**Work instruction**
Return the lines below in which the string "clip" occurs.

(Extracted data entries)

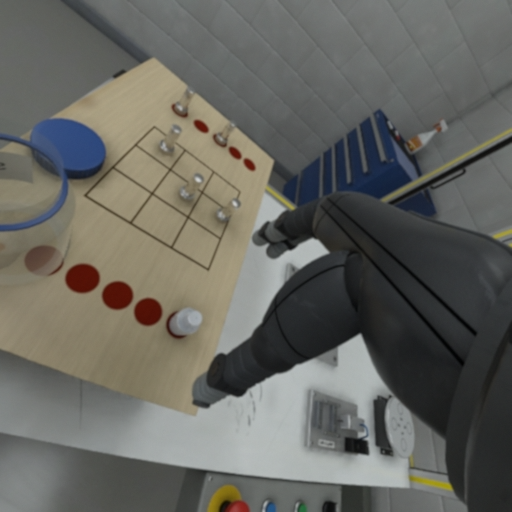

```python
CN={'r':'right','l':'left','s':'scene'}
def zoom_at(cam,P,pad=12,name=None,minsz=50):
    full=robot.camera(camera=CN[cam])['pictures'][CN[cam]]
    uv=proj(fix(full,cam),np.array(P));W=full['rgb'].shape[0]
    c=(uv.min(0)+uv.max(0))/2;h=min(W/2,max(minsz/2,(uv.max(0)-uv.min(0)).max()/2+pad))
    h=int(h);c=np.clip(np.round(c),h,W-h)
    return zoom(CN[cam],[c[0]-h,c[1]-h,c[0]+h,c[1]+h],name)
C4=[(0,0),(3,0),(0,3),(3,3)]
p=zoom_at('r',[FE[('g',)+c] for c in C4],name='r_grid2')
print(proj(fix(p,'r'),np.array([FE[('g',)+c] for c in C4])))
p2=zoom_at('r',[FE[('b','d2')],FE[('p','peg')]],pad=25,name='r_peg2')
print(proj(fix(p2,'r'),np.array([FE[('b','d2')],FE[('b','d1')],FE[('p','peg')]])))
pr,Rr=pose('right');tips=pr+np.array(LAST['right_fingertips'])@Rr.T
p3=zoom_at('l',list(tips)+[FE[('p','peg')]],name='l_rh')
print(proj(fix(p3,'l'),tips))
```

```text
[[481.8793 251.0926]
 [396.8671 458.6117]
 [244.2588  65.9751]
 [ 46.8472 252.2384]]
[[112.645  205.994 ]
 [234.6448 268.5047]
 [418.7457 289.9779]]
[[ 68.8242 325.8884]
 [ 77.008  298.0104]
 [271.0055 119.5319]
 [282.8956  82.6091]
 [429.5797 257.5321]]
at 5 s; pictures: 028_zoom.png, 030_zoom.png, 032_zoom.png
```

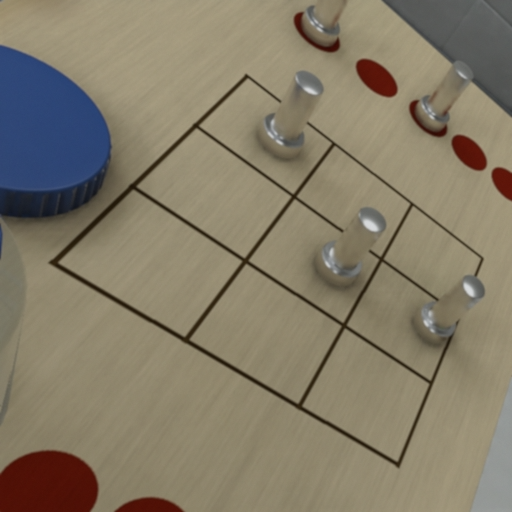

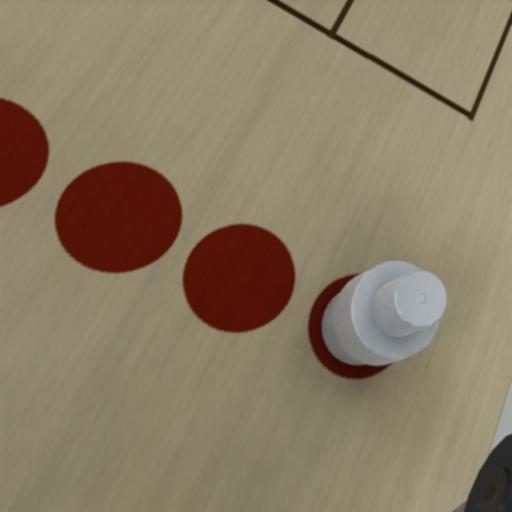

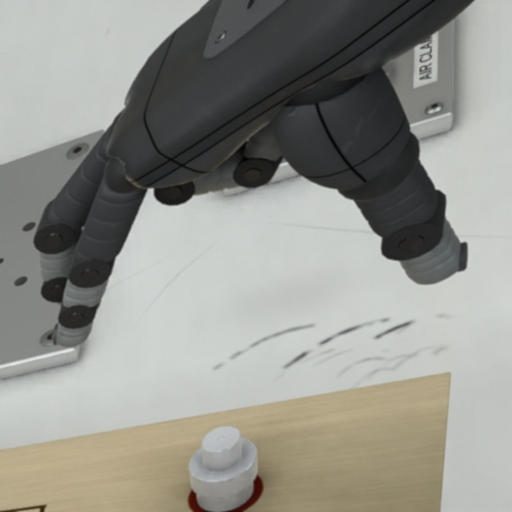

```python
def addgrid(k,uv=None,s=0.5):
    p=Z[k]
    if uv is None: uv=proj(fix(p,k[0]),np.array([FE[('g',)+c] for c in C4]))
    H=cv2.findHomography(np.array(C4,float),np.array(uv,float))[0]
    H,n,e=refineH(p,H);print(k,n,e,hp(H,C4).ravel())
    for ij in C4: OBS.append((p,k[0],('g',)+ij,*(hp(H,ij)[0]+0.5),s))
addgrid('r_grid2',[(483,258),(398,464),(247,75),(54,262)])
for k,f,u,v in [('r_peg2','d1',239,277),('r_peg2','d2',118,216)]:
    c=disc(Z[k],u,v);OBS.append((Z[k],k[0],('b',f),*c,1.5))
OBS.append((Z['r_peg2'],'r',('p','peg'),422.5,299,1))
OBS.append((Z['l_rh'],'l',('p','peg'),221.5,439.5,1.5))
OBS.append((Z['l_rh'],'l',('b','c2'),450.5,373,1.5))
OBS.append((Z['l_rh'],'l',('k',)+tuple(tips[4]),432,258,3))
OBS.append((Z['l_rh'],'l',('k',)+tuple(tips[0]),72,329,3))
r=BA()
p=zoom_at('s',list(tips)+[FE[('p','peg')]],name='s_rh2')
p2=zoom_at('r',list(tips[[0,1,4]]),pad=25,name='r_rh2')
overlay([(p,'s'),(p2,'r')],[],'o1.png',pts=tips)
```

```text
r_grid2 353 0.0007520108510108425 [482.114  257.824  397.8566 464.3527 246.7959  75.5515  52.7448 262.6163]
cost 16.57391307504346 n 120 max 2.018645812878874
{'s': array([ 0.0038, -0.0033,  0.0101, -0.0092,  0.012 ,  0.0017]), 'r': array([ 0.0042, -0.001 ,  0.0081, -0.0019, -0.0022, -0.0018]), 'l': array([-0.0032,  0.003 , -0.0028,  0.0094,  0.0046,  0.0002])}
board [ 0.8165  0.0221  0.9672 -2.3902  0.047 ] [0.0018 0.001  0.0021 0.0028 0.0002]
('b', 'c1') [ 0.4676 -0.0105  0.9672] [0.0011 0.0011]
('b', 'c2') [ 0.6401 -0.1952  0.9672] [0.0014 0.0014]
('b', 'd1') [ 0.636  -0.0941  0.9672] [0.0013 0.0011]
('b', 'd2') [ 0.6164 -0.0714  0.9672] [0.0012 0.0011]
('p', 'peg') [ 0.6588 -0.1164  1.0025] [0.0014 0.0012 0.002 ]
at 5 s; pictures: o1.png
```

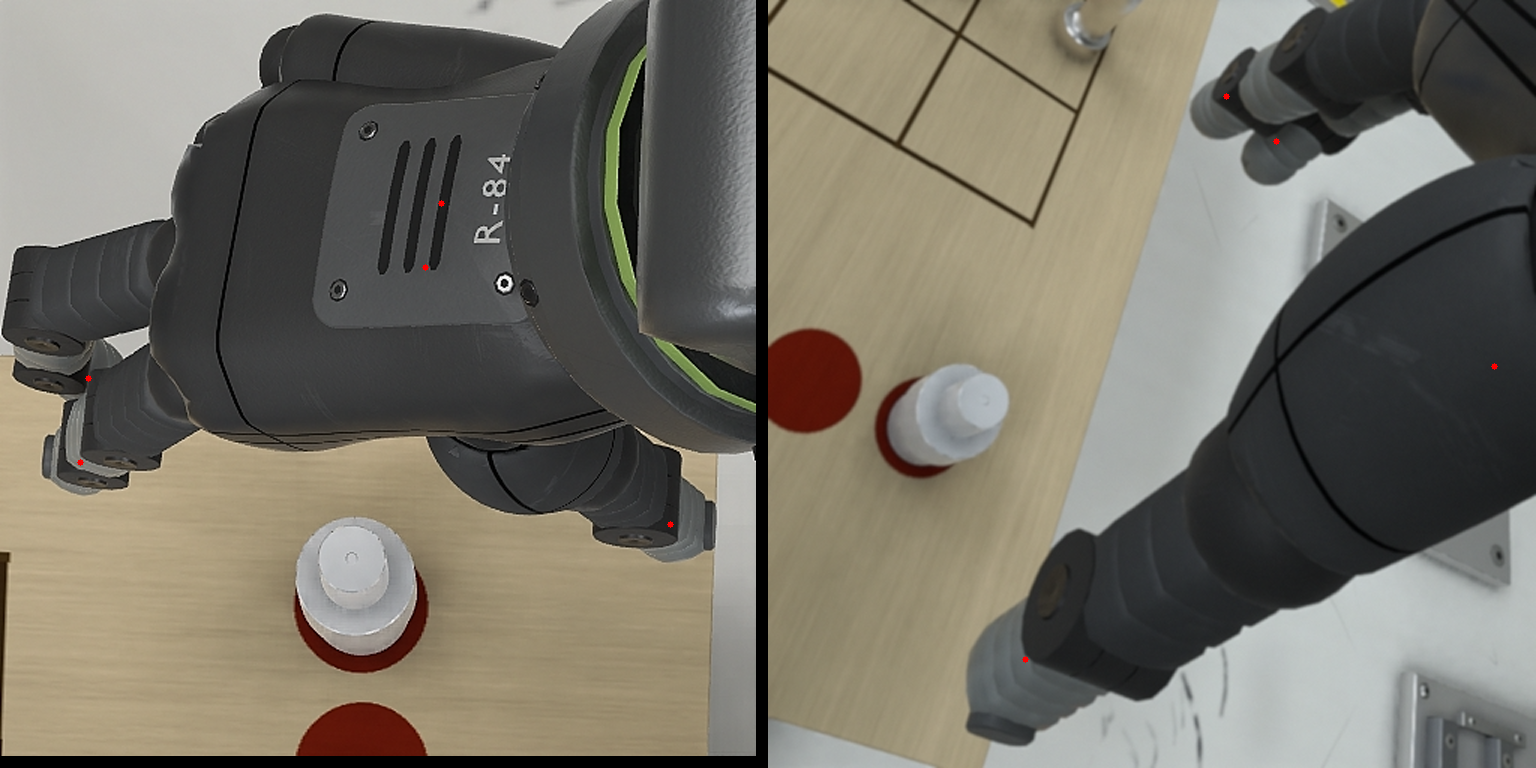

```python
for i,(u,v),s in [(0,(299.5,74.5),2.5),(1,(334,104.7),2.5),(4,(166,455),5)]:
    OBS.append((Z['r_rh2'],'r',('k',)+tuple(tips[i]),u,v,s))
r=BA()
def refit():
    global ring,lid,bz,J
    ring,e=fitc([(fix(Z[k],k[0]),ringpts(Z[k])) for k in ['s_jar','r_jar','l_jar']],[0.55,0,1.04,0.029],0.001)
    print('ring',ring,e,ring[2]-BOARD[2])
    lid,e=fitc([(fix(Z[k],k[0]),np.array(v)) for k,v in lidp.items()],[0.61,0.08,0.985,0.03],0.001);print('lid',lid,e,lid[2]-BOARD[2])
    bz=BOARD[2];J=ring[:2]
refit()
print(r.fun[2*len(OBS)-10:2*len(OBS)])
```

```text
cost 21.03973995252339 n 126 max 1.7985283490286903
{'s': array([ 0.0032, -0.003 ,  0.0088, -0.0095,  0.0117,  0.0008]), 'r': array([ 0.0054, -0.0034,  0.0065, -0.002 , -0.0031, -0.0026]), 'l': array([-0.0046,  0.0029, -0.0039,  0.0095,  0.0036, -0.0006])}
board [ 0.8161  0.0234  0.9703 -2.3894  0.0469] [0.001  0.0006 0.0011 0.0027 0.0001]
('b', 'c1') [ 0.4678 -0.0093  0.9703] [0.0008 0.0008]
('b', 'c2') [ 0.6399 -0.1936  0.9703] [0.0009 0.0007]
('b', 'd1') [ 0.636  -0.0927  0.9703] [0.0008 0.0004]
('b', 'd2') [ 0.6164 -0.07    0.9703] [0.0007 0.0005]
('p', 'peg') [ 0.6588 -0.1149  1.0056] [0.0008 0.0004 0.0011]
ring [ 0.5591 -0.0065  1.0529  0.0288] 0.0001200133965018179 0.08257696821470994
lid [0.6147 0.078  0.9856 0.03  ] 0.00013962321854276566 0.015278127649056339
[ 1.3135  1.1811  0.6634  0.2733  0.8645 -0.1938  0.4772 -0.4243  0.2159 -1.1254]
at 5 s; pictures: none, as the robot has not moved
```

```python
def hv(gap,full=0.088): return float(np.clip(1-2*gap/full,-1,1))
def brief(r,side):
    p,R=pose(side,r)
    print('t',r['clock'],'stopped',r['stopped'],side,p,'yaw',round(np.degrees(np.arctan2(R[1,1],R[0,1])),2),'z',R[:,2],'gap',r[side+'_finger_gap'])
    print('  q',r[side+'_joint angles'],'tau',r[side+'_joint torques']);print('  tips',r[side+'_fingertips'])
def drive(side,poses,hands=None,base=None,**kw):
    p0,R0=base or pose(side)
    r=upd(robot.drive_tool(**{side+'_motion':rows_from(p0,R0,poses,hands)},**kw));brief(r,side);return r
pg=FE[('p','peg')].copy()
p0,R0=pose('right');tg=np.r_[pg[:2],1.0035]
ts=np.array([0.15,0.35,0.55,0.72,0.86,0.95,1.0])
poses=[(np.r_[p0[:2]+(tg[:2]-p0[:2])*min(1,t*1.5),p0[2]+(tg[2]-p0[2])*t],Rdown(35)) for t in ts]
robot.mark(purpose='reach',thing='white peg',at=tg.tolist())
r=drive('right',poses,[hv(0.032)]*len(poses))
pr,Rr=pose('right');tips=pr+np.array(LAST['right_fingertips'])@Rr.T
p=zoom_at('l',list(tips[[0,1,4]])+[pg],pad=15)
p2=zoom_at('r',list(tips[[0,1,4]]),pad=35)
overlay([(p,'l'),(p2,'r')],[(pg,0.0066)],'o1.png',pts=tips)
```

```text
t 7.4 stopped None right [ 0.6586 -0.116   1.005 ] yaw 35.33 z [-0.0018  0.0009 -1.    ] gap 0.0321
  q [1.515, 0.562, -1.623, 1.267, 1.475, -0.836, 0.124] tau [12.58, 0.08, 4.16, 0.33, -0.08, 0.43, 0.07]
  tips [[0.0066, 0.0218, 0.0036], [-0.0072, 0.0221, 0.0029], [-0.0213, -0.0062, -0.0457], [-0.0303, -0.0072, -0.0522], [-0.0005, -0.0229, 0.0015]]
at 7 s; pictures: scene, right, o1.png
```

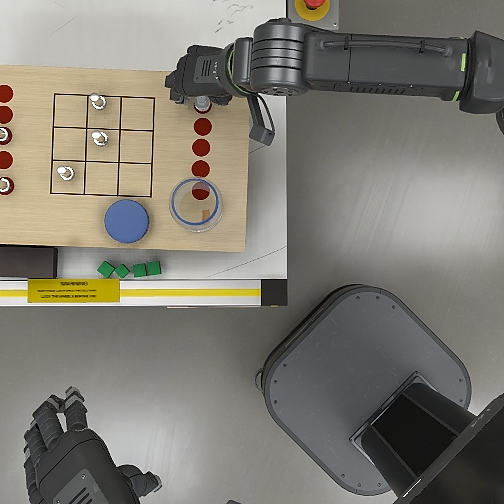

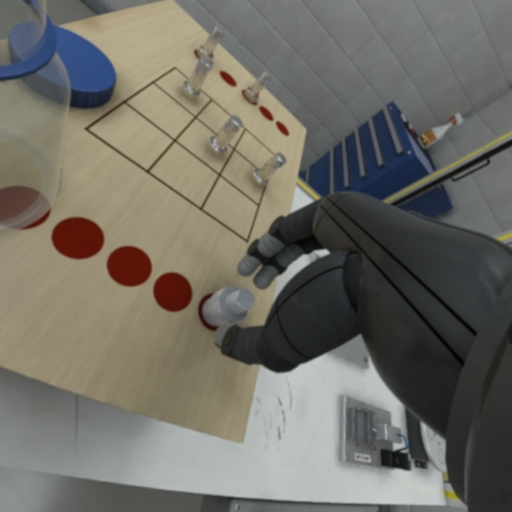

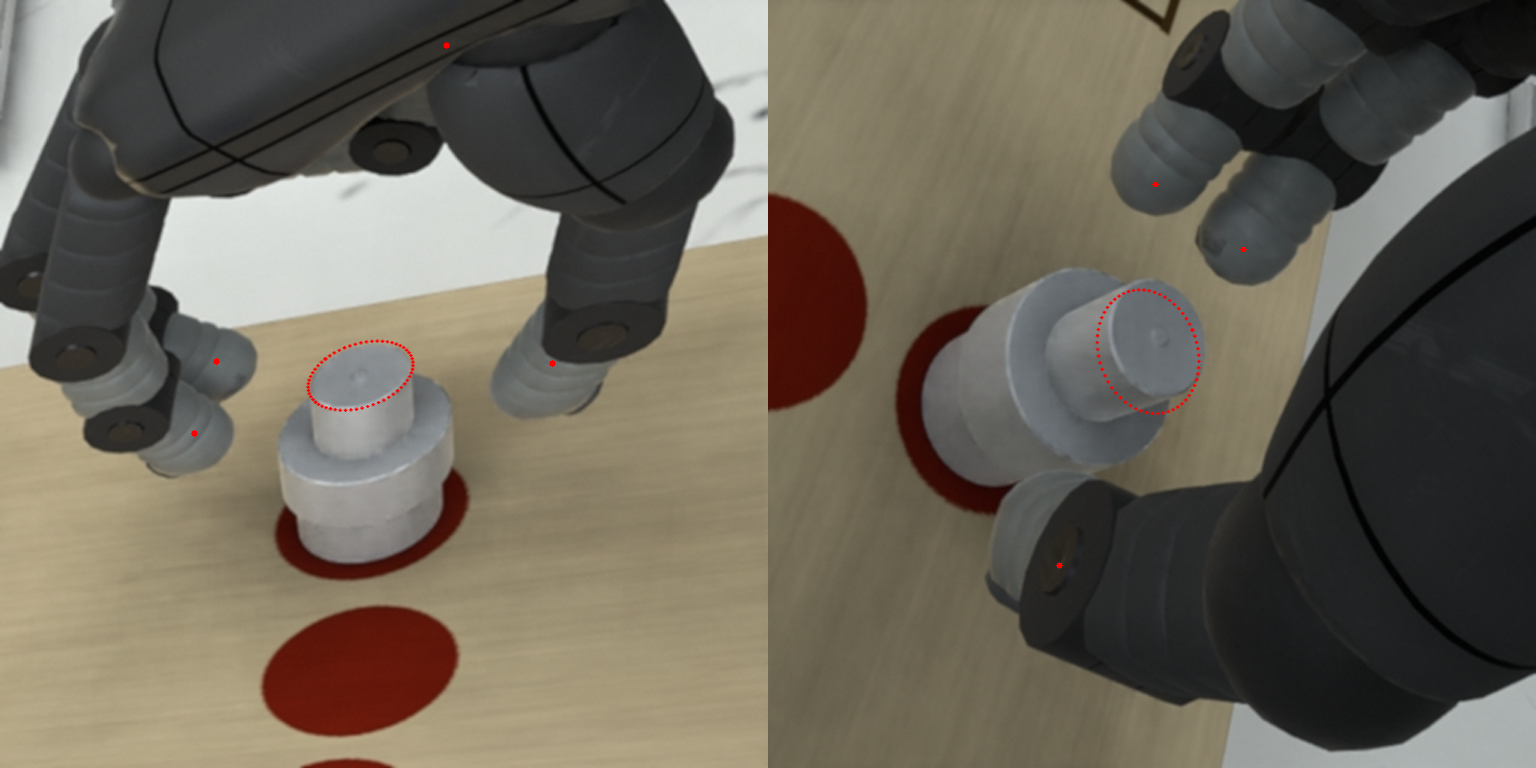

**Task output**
    h=int(h);c=np.clip(np.round(c),h,W-h)
def hv(gap,full=0.088): return float(np.clip(1-2*gap/full,-1,1))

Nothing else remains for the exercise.